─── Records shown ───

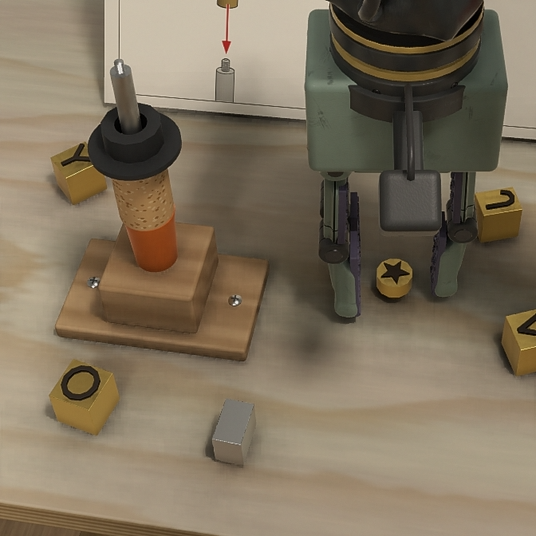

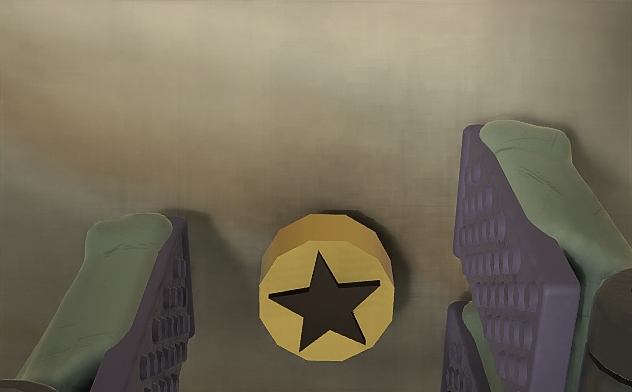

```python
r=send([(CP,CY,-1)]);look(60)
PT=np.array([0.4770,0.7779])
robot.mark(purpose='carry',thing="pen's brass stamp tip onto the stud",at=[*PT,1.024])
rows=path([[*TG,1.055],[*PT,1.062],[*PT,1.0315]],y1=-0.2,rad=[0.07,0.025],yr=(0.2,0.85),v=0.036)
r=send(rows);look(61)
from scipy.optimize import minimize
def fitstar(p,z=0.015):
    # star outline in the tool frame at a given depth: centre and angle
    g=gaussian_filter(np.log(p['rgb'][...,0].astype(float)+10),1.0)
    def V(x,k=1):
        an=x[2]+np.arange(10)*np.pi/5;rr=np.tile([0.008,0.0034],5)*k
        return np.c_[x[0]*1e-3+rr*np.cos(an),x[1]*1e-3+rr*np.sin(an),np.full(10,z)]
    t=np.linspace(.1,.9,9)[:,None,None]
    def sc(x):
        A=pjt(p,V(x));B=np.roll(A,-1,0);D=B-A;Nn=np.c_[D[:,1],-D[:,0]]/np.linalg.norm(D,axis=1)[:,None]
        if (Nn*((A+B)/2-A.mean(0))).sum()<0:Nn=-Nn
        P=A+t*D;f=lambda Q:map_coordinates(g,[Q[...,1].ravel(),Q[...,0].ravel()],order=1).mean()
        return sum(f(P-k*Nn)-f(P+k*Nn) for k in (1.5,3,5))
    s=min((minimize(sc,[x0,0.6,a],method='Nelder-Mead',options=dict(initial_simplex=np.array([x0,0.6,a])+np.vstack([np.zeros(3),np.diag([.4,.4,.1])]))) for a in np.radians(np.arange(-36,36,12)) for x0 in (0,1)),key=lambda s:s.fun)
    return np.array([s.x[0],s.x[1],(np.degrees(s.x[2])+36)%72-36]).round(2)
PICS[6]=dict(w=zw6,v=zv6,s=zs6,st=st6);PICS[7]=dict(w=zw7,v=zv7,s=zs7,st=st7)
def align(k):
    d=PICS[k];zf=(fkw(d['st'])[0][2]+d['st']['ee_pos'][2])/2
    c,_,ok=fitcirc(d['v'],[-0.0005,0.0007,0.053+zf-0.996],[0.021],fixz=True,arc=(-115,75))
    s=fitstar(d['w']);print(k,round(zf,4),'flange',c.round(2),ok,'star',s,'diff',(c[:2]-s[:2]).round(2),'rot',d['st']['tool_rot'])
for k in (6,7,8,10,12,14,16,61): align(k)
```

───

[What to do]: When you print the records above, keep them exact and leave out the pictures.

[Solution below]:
```python
r=send([(CP,CY,-1)]);look(60)
PT=np.array([0.4770,0.7779])
robot.mark(purpose='carry',thing="pen's brass stamp tip onto the stud",at=[*PT,1.024])
rows=path([[*TG,1.055],[*PT,1.062],[*PT,1.0315]],y1=-0.2,rad=[0.07,0.025],yr=(0.2,0.85),v=0.036)
r=send(rows);look(61)
from scipy.optimize import minimize
def fitstar(p,z=0.015):
    # star outline in the tool frame at a given depth: centre and angle
    g=gaussian_filter(np.log(p['rgb'][...,0].astype(float)+10),1.0)
    def V(x,k=1):
        an=x[2]+np.arange(10)*np.pi/5;rr=np.tile([0.008,0.0034],5)*k
        return np.c_[x[0]*1e-3+rr*np.cos(an),x[1]*1e-3+rr*np.sin(an),np.full(10,z)]
    t=np.linspace(.1,.9,9)[:,None,None]
    def sc(x):
        A=pjt(p,V(x));B=np.roll(A,-1,0);D=B-A;Nn=np.c_[D[:,1],-D[:,0]]/np.linalg.norm(D,axis=1)[:,None]
        if (Nn*((A+B)/2-A.mean(0))).sum()<0:Nn=-Nn
        P=A+t*D;f=lambda Q:map_coordinates(g,[Q[...,1].ravel(),Q[...,0].ravel()],order=1).mean()
        return sum(f(P-k*Nn)-f(P+k*Nn) for k in (1.5,3,5))
    s=min((minimize(sc,[x0,0.6,a],method='Nelder-Mead',options=dict(initial_simplex=np.array([x0,0.6,a])+np.vstack([np.zeros(3),np.diag([.4,.4,.1])]))) for a in np.radians(np.arange(-36,36,12)) for x0 in (0,1)),key=lambda s:s.fun)
    return np.array([s.x[0],s.x[1],(np.degrees(s.x[2])+36)%72-36]).round(2)
PICS[6]=dict(w=zw6,v=zv6,s=zs6,st=st6);PICS[7]=dict(w=zw7,v=zv7,s=zs7,st=st7)
def align(k):
    d=PICS[k];zf=(fkw(d['st'])[0][2]+d['st']['ee_pos'][2])/2
    c,_,ok=fitcirc(d['v'],[-0.0005,0.0007,0.053+zf-0.996],[0.021],fixz=True,arc=(-115,75))
    s=fitstar(d['w']);print(k,round(zf,4),'flange',c.round(2),ok,'star',s,'diff',(c[:2]-s[:2]).round(2),'rot',d['st']['tool_rot'])
for k in (6,7,8,10,12,14,16,61): align(k)
```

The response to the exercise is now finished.